Бан И Нил подала внуку кусок хлеба, намазанный маслом, но не вареньем.

Ты бы все-таки сходил с ними, Джеймс, сказала она.

Бабушка, у меня все путем.

Джеймс долил в чай молока.

Тебе пора зарабатывать, Джеймс, сказала Бан И Нил.

Он выпил чай. Съел хлеб.

Буду, бабушка. Только не рыбалкой.

Бабушка поджала губы и медленно кивнула.

Ты что имеешь в виду, Джеймс?

Он повернулся с Михалу.

Вы после рыбалки вернетесь?

Вернемся, Джеймс, сказал Михал.

И на ночь останетесь?

Да.

Дадите бабушке немного рыбы?

Я дам, сказал Михал.

И денег за то, что она обслуживает двоих гостей?

И денег дам.

Джеймс допил остатки чая.

Спасибо, тогда пока у нас все путем.

Марейд встала убрать со стола.

Не путем, Джеймс, сказала она.

Еда у нас есть, мам.

Есть.
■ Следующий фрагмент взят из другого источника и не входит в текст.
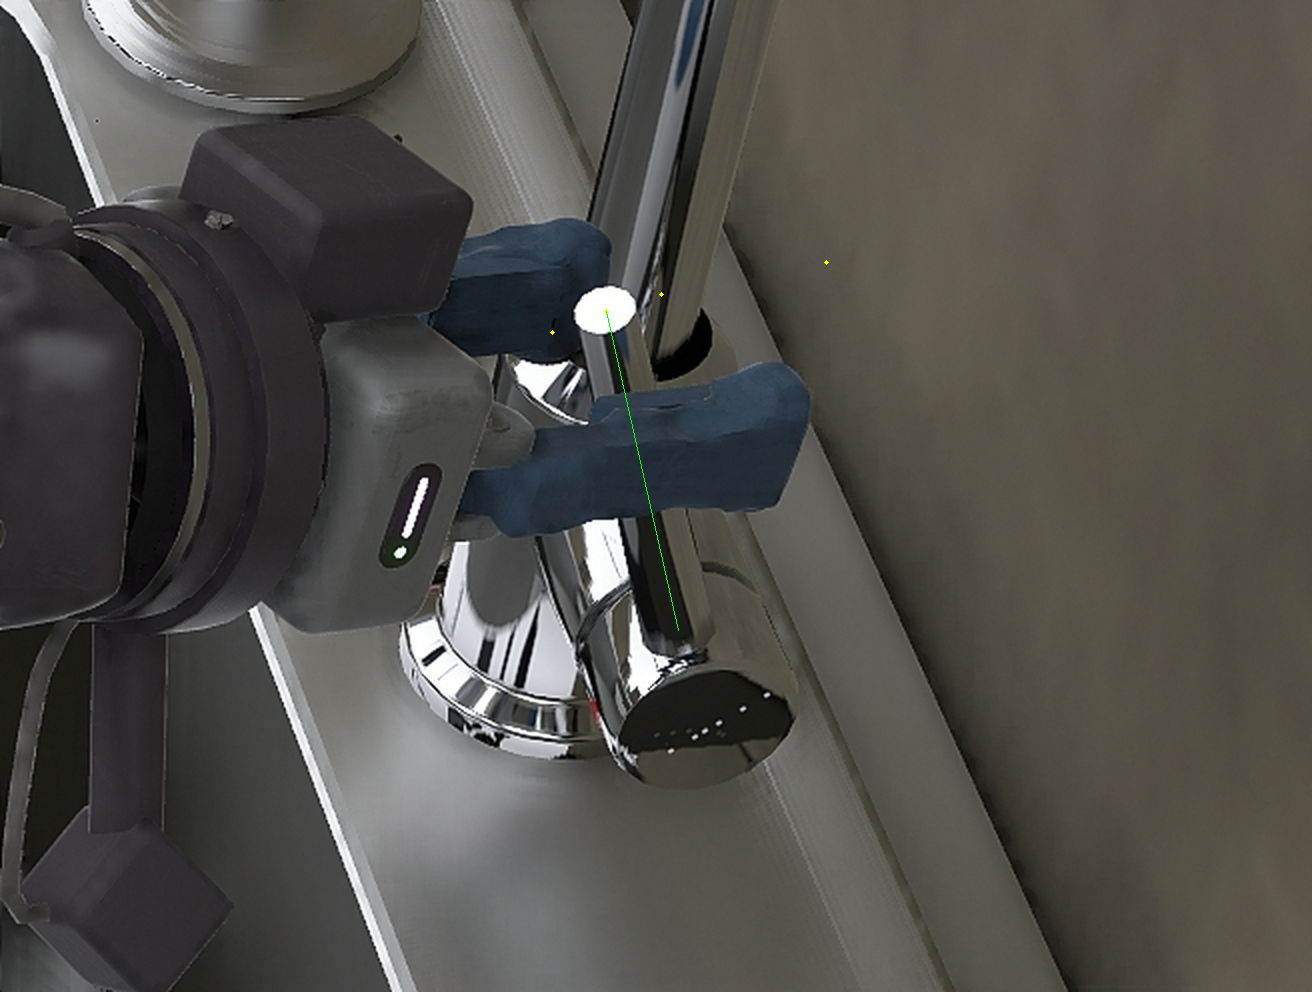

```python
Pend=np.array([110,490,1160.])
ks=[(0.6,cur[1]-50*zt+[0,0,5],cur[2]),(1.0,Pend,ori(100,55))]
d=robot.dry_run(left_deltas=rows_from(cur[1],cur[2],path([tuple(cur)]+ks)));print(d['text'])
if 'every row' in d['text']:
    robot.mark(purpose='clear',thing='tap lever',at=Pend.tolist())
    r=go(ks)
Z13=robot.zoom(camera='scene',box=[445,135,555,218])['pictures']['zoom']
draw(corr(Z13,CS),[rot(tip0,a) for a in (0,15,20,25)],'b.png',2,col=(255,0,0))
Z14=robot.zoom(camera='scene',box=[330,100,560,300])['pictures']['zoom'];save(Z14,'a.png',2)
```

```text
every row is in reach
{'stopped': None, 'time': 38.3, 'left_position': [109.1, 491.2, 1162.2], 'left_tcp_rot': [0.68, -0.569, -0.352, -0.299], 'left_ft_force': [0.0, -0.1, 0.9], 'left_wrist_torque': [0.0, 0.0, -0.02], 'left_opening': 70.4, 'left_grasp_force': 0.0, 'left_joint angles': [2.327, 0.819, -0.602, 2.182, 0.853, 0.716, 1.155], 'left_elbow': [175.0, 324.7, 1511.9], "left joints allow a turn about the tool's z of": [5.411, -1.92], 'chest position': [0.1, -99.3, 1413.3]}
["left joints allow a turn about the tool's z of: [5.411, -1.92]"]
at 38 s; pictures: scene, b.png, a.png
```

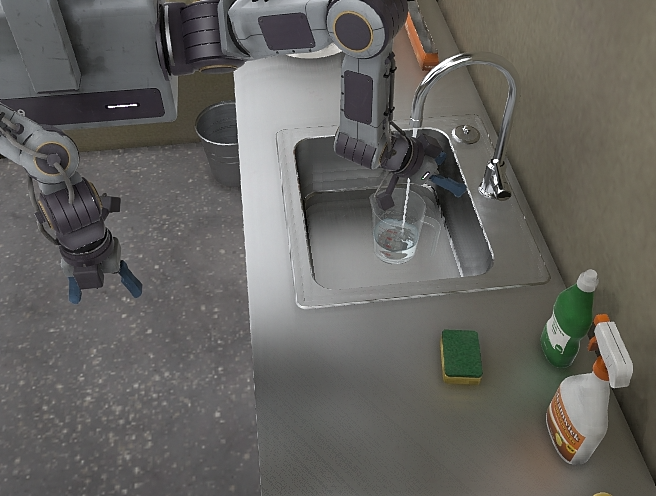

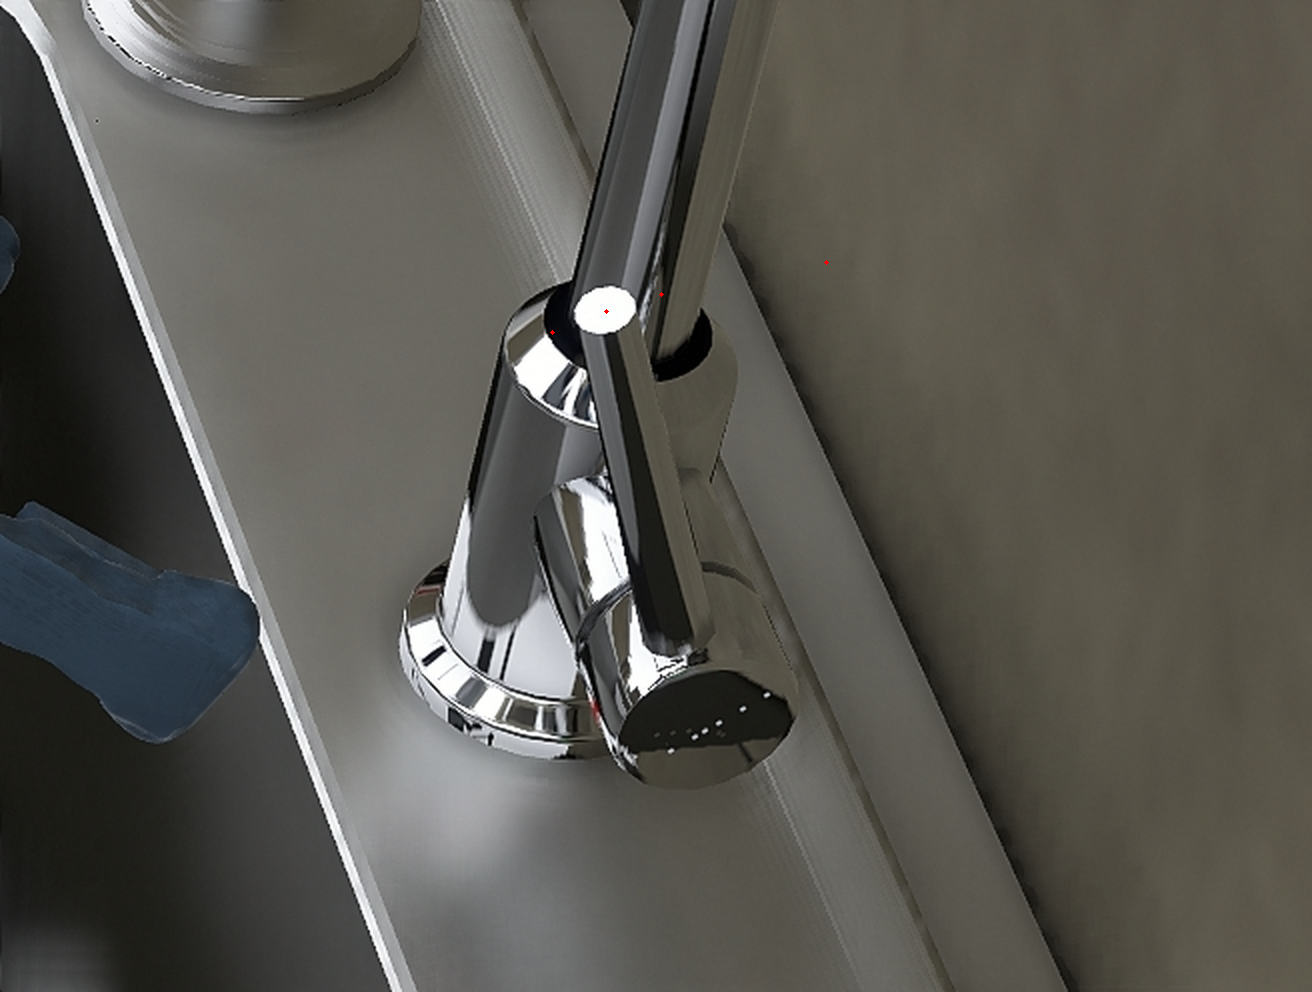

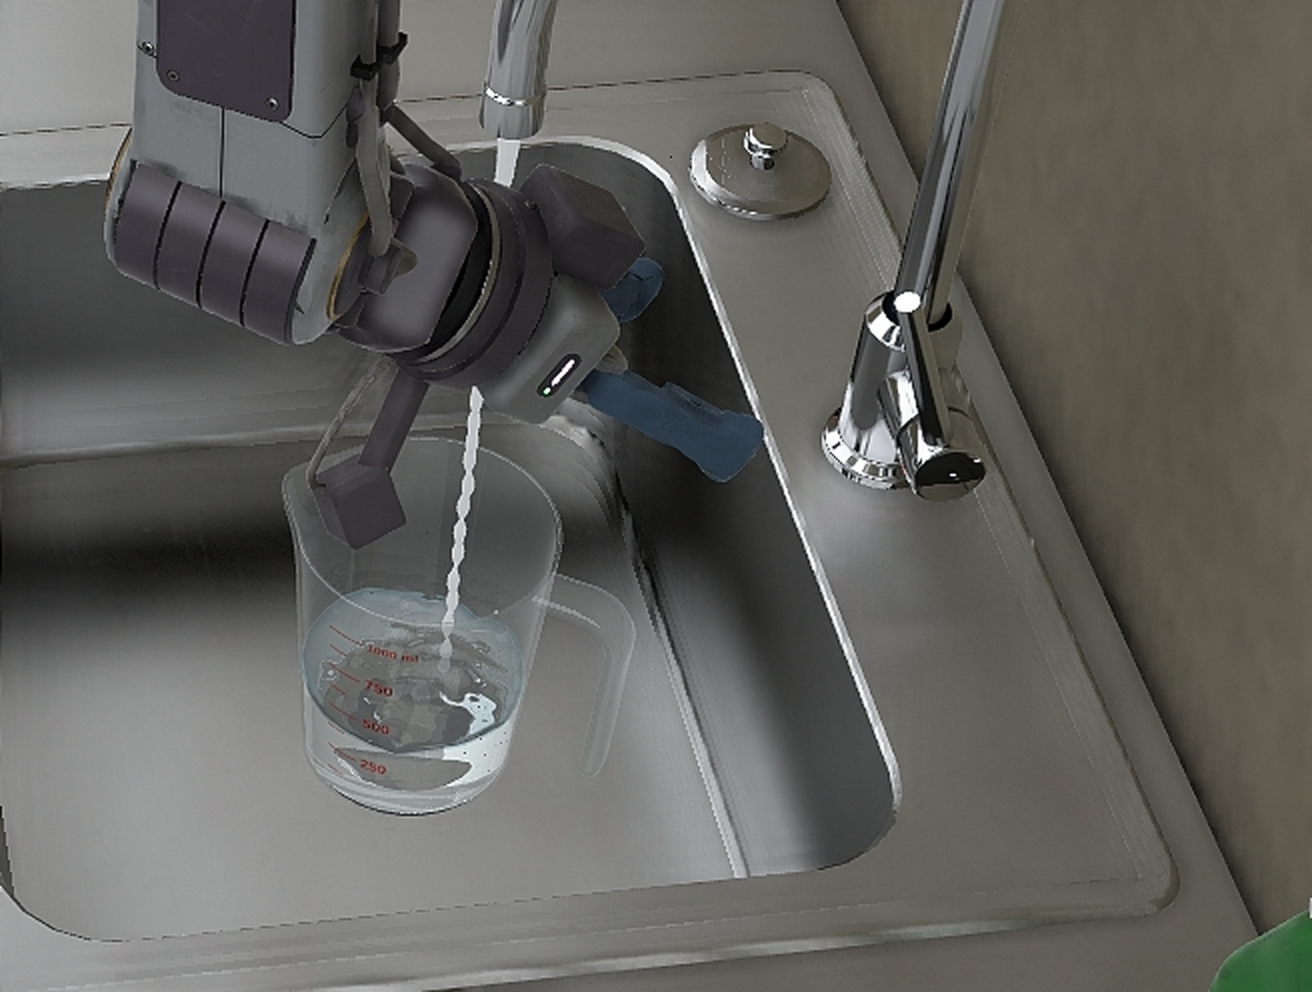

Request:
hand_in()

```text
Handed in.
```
На сегодня. Но не на зиму.

О зиме зимой и подумаем.

Она покачала головой.

Ты б сходил с ними, Джеймс. Поучился.

Он посмотрел на нее, медленно поставил чашку на стол. Поднялся, зашагал из кухни в мастерскую, дыша стремительно, тяжело, навалился на дверь, закрыл ее плотно, чтобы никто не явился к нему с тяжелыми ботинками и вязаным джемпером. Не нужен мне твой джемпер, мам. В этих джемперах тонут. Это, мам, не для меня. Я не согласен. Я не хочу быть рыбаком. Поддерживать традицию. Традицию утопленников. Он взял чистый лист бумаги, стал рисовать карандашом: два мертвых кролика на траве, три мертвых рыбака на дне моря.

Не для меня, мам, сказал он.

Сквозь хлипкие оконные рамы проникали крики чаек: птицы перекликались, но уже не так шумливо, как утром, потому что успели наполнить желудки, утренняя голодная суета поутихла, теперь можно отдохнуть, поиграть, позабавиться — потребности удовлетворены. Мне тоже так хочется. Кролики пойманы, еды на день хватит, впереди много часов, свободных от обязательств. Как вот у Бан И Флойн, там, на холме. А вот у тебя, Михал, все совсем не так, да? Тебе всегда нужно больше: больше заполучить, больше приобрести — рыбину покрупнее, дом попросторнее, лодку повместительнее, может, когда-нибудь будет у тебя две лодки, два дома, как у твоего брата в Америке, ты ему докажешь, что поступил правильно, когда остался, что и ты можешь бросать объедки какому-то там Франсису, мальчишкам вроде меня, а Франсису-то нужны твои объедки, нужны, чтобы приваживать мою мать, приманивать его на твои объедки, чтобы потом выплевывать собственные объедки в нее, в постели брата. А мне ничего этого не нужно. И вас не нужно. Не хочу я лодки повместительнее. Вообще не хочу никакой лодки. Он взялся за кисть: оранжевый, розовый, желтый — цвета, которыми Ллойд не пользуется, а значит, не хватится. Вот если я изведу серый, зеленый, бурый, синий, он меня точно выгонит. Он написал деревню, основываясь на открытках, которые бабушкина сестра присылала из Америки, она предпочитает белый и синий греческих островов зеленому и бурому нашего острова. Джеймс кивнул. Наверное, она права. Может, мне стоит туда уехать. Там поселиться. Хотя и там повсюду лодки. Он скопировал квадратные греческие домики, но поместил их на родной остров, выкрасил в оранжевый, розовый и желтый цвет. Землю закрасил грязновато-зеленым, небо — серебристо-серым, смесь дождя, солнца и туч. Он работал, пока не услышал, как мать зовет всех к ужину, и удивился, что Ллойд уже сидит за столом.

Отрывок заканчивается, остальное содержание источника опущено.